La ricezione della normativa edittale nelle carte longobarde dell’Italia settentrionale. Prospettive e casi di studio
DOI:
https://doi.org/10.6093/1128-5656/9537Parole chiave:
Lombard Laws, Lombard charters, Legal practices, Legal expertise, 8th century ItalyAbstract
Historians have recently and fruitfully resumed work on early medieval laws. As regards the problem of the reception of post-roman normative collections in contemporary legal practice, Italian documentation offers a rich working field that allows for a comparison between the charters and the laws. On the basis of this material, it is possible to evaluate the spread, and primary characteristics, of legal expertise in Lombard Italy. Northern Italic charters show strict bonds with Lombard laws. The effects of the royal edicts can be observed in the procedure of the legal acts and are sometimes recognizable in the wording of the charters as well.
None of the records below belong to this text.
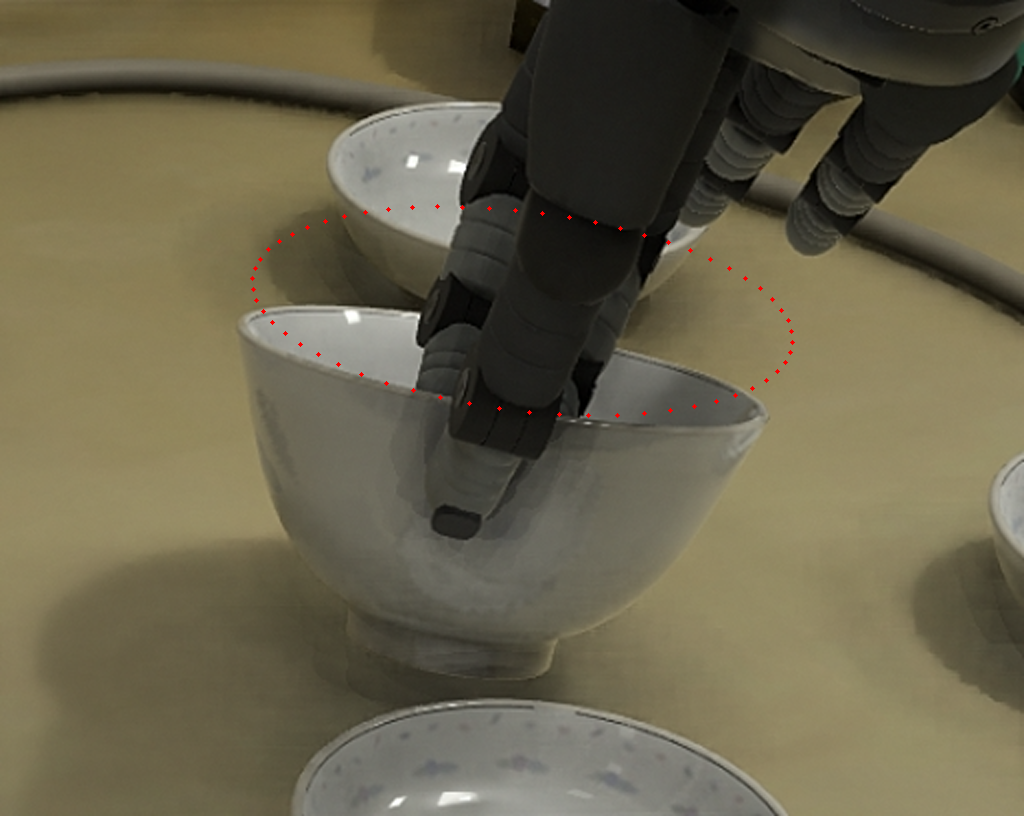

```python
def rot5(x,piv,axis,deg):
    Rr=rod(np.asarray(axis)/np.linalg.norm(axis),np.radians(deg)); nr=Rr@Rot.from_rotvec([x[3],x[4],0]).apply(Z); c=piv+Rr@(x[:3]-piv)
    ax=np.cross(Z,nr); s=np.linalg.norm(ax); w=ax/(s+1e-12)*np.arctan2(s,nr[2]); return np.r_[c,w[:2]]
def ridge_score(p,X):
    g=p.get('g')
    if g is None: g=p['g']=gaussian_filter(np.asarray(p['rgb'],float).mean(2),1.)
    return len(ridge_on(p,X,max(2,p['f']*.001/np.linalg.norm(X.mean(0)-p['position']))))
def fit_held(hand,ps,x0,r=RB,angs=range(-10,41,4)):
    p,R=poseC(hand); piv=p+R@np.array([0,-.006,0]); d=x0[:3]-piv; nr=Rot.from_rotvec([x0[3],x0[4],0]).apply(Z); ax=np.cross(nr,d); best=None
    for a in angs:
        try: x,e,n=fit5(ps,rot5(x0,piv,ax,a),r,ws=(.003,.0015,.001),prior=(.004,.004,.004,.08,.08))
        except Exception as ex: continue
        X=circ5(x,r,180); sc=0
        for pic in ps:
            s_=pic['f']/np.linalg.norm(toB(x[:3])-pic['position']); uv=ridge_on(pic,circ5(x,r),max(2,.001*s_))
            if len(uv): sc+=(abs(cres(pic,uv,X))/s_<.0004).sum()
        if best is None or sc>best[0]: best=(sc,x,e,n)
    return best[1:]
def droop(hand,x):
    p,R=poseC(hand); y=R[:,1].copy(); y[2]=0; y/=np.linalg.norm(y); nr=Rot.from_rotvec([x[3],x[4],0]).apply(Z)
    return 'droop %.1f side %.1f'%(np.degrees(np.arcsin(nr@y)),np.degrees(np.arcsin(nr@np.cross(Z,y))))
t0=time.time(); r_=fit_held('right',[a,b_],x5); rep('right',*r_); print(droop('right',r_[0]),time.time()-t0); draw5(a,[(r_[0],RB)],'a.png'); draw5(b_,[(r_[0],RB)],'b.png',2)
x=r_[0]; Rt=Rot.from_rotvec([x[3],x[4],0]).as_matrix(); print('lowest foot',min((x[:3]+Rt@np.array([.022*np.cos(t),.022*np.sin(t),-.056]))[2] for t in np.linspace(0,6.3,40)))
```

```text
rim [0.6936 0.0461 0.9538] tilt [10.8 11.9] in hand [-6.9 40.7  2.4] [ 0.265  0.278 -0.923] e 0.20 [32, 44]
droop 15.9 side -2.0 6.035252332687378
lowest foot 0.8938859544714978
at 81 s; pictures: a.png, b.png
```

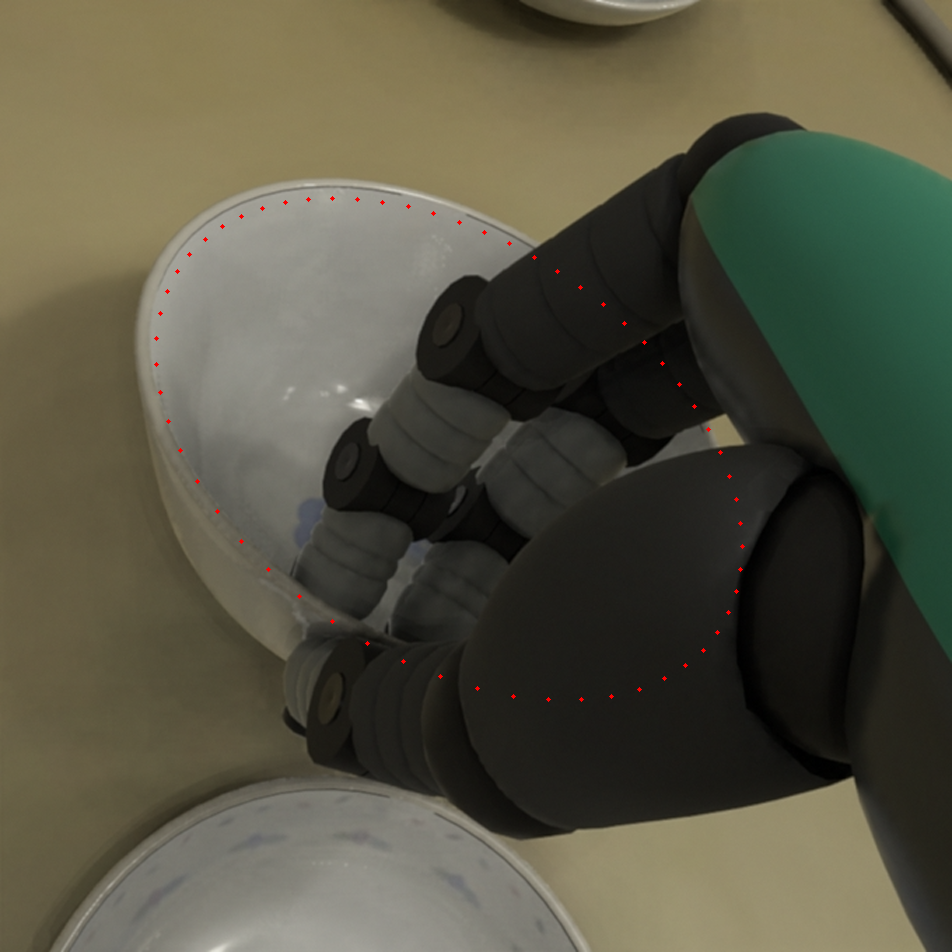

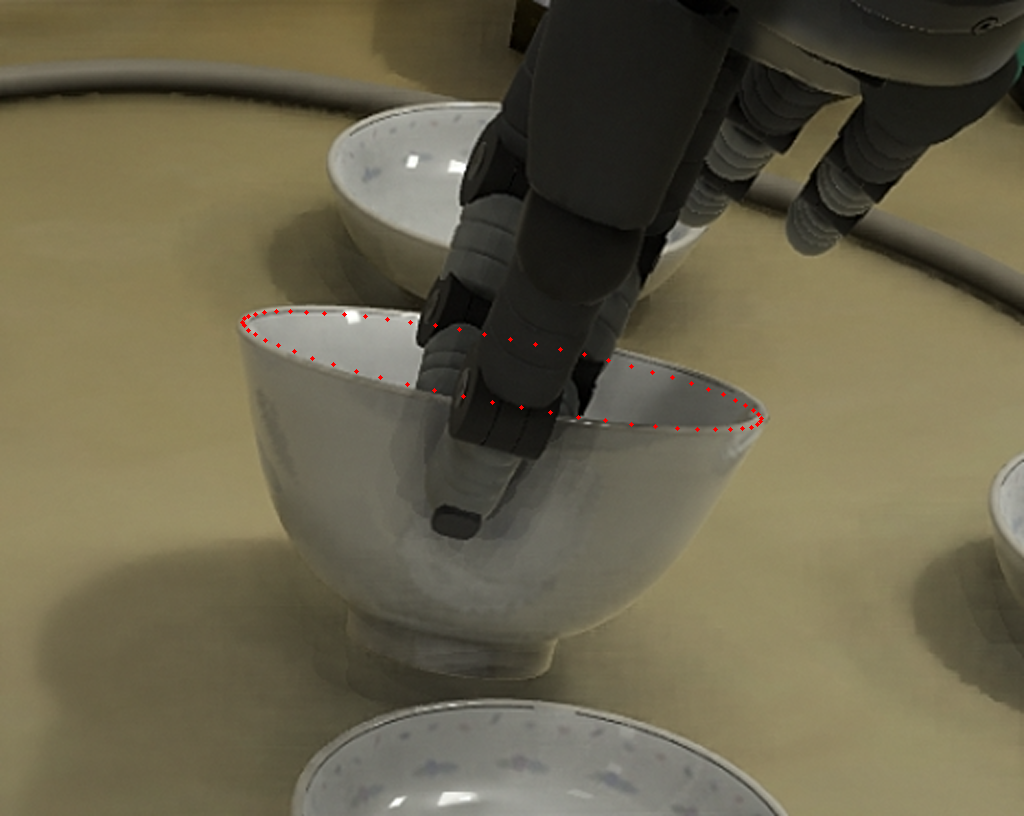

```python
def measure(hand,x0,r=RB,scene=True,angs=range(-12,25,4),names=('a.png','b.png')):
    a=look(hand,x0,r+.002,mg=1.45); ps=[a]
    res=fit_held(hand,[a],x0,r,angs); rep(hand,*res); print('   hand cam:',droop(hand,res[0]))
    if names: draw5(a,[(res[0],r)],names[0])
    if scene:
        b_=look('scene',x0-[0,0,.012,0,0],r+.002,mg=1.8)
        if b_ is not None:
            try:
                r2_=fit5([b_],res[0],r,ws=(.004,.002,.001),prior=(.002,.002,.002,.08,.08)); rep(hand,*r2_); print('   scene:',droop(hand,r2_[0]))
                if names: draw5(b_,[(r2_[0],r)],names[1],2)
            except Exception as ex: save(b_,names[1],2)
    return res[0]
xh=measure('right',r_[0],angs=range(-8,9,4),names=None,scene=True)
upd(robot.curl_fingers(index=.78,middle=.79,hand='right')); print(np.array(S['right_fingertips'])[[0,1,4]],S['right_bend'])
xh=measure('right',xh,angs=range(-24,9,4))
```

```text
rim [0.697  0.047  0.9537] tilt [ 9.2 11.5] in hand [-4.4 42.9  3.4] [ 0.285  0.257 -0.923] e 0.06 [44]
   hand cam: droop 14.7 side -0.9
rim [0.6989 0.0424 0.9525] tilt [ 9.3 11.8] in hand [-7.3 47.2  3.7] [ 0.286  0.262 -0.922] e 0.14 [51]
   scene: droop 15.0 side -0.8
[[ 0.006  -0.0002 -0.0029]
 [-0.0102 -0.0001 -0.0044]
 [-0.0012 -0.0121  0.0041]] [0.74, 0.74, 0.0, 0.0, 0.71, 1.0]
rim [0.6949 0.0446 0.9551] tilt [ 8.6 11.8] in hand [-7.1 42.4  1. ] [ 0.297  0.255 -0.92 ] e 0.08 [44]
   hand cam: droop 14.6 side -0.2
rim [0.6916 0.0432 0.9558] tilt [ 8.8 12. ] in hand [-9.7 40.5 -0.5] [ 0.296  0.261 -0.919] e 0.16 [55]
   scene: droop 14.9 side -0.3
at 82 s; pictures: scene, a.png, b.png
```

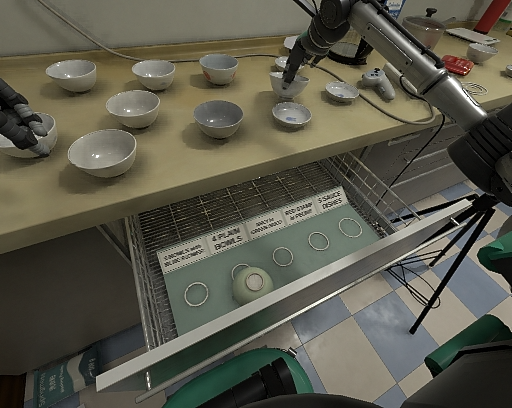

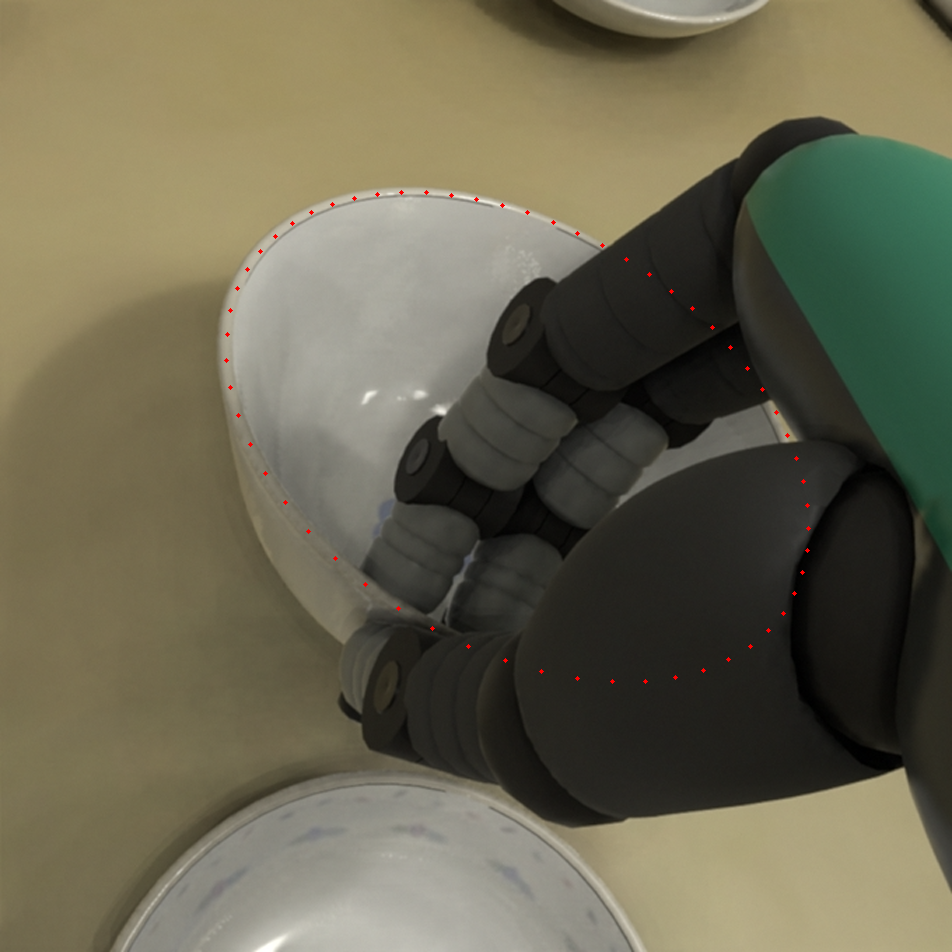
These laws are often referred to and, in some cases, openly quoted. A group of charters involving purchases of women’s mundium and two charters settling disputes regarding usurpations of lands and accompanying violence reveal flexible uses of the laws, which in any case appear to be well known to the authors of the documents. The possibility to deviate from the law was indeed granted by a provision of king Liuthprand (chapter 91 of his laws). On the other hand, two judgment records show the lex scripta at the core of the procedure of the public hearing.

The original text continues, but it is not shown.